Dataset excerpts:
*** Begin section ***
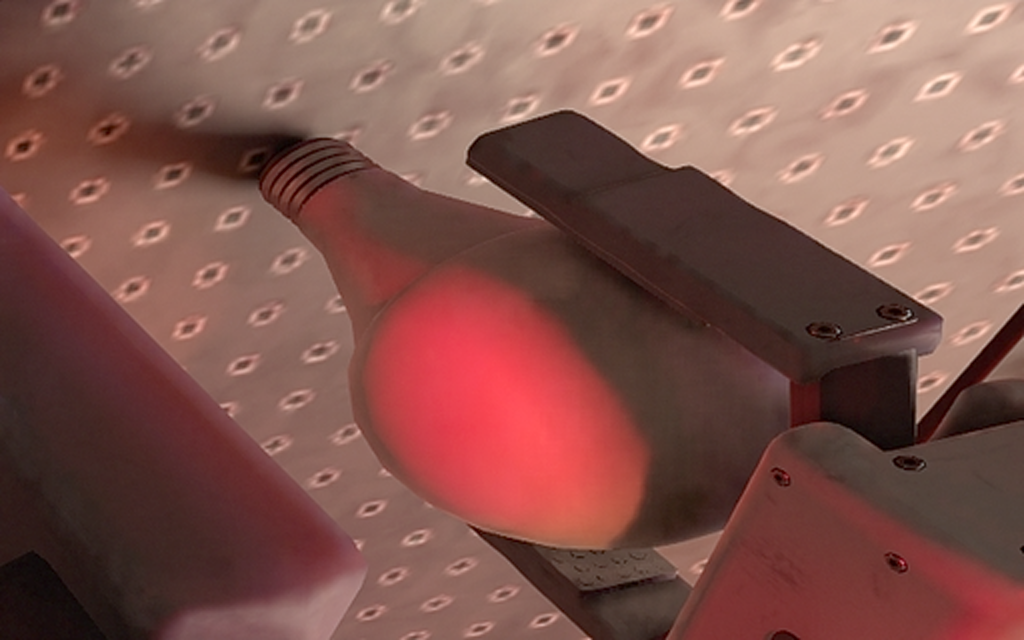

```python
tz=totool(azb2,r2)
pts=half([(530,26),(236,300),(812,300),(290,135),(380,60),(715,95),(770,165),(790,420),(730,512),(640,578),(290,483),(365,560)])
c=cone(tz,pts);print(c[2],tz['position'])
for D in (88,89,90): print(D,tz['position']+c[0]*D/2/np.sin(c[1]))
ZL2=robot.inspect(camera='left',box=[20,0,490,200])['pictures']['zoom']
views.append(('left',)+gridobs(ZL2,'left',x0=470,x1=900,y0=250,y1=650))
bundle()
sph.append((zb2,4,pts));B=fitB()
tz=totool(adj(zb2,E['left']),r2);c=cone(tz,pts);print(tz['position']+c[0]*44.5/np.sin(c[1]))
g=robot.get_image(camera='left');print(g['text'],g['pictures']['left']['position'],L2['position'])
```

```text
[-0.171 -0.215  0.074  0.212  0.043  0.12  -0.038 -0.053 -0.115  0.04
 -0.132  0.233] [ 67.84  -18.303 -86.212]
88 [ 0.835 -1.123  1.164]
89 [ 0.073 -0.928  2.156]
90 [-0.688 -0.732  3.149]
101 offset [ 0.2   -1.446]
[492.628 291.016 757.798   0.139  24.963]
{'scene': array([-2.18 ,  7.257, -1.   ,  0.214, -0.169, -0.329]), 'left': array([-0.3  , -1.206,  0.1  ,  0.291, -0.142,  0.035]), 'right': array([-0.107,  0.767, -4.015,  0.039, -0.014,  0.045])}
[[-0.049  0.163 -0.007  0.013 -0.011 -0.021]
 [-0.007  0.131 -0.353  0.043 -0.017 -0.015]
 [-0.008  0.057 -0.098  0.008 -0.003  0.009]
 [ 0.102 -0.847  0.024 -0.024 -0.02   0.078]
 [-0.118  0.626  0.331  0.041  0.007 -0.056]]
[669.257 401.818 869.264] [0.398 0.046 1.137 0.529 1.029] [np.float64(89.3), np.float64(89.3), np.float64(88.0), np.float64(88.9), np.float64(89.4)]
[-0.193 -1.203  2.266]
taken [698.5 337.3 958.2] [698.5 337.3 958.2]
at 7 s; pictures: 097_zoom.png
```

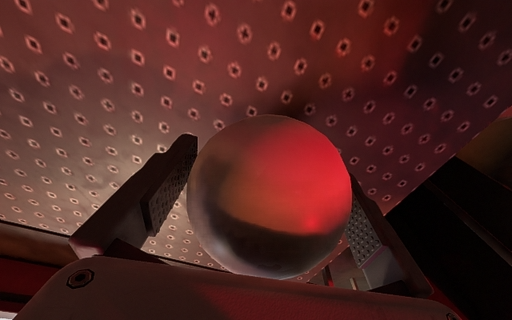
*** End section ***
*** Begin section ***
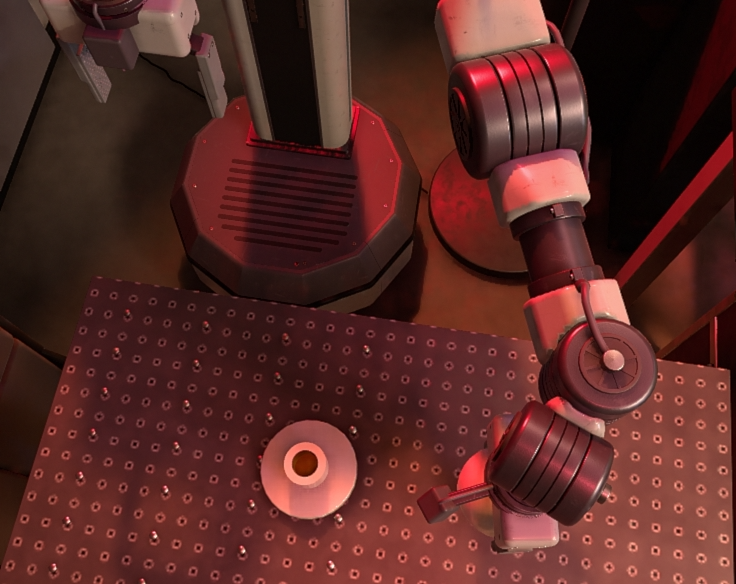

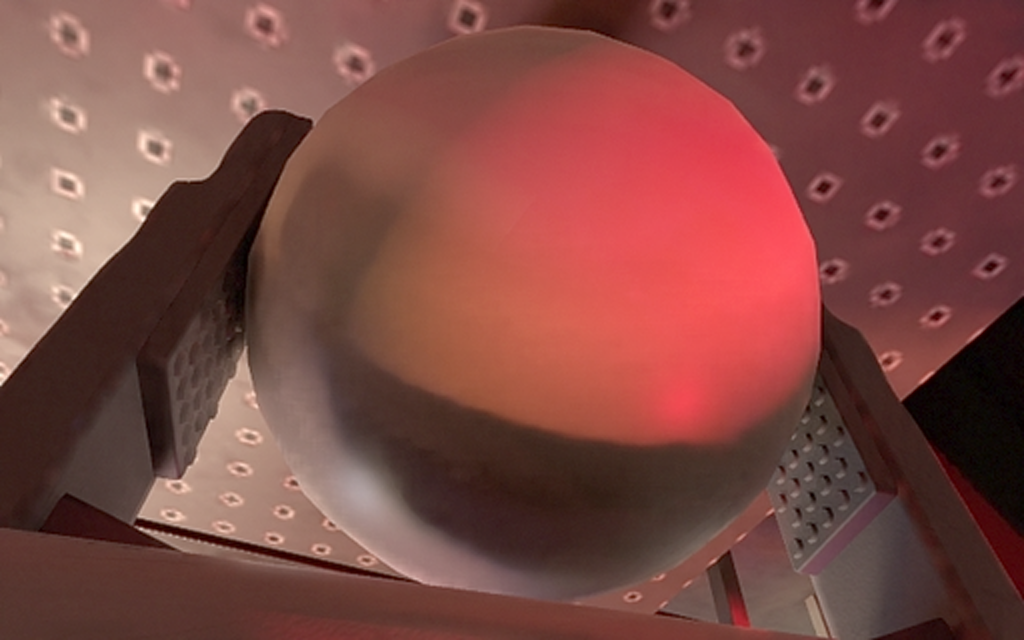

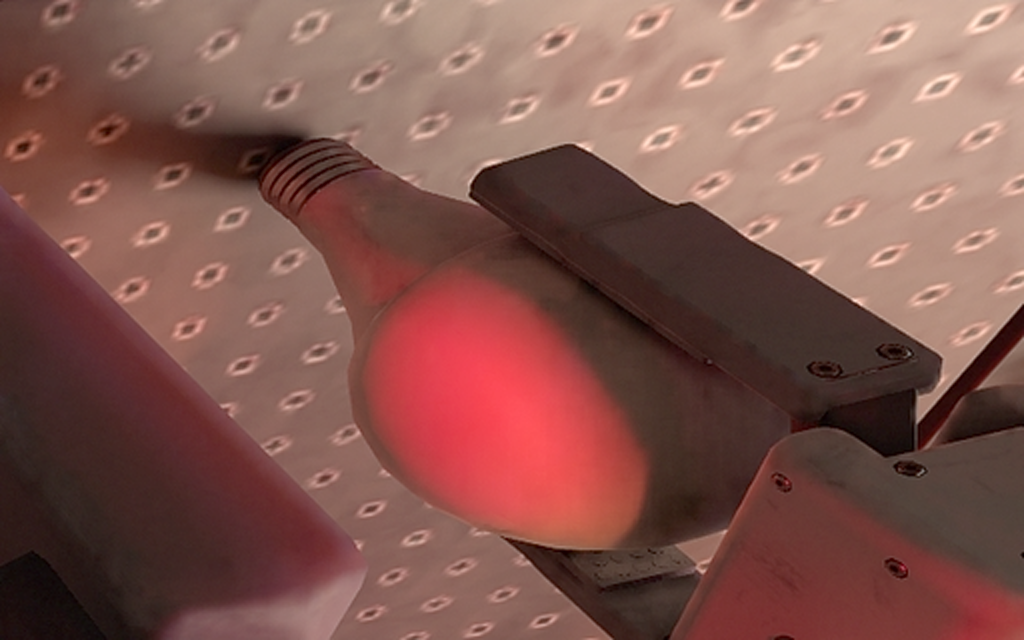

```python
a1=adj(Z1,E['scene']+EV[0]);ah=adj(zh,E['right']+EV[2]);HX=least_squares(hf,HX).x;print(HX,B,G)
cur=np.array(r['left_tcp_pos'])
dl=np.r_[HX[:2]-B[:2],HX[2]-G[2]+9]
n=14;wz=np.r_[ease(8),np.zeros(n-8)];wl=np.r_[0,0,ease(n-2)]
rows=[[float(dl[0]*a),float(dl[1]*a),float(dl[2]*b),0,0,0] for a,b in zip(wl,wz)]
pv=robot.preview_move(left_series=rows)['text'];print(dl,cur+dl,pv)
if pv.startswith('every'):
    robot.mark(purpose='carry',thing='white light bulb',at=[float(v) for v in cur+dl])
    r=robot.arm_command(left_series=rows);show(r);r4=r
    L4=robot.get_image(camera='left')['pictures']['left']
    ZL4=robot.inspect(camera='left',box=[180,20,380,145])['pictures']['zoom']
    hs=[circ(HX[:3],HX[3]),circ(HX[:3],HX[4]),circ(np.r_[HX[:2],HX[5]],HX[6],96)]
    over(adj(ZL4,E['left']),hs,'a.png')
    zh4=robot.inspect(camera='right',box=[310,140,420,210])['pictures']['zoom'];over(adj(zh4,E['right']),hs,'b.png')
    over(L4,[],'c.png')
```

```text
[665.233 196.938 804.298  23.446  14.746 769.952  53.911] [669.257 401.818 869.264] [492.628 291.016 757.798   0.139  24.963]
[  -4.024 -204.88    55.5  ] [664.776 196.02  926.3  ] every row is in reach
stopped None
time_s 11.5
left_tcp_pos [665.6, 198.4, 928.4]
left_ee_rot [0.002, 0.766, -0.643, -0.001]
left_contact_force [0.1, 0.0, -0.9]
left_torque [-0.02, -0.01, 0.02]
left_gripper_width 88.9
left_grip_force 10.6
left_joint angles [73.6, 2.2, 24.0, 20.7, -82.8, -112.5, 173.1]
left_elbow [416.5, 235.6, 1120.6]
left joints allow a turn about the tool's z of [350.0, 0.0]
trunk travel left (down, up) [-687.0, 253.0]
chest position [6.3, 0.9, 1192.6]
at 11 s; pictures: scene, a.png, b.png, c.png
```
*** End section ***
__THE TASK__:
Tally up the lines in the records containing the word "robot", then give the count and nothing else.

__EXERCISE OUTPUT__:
8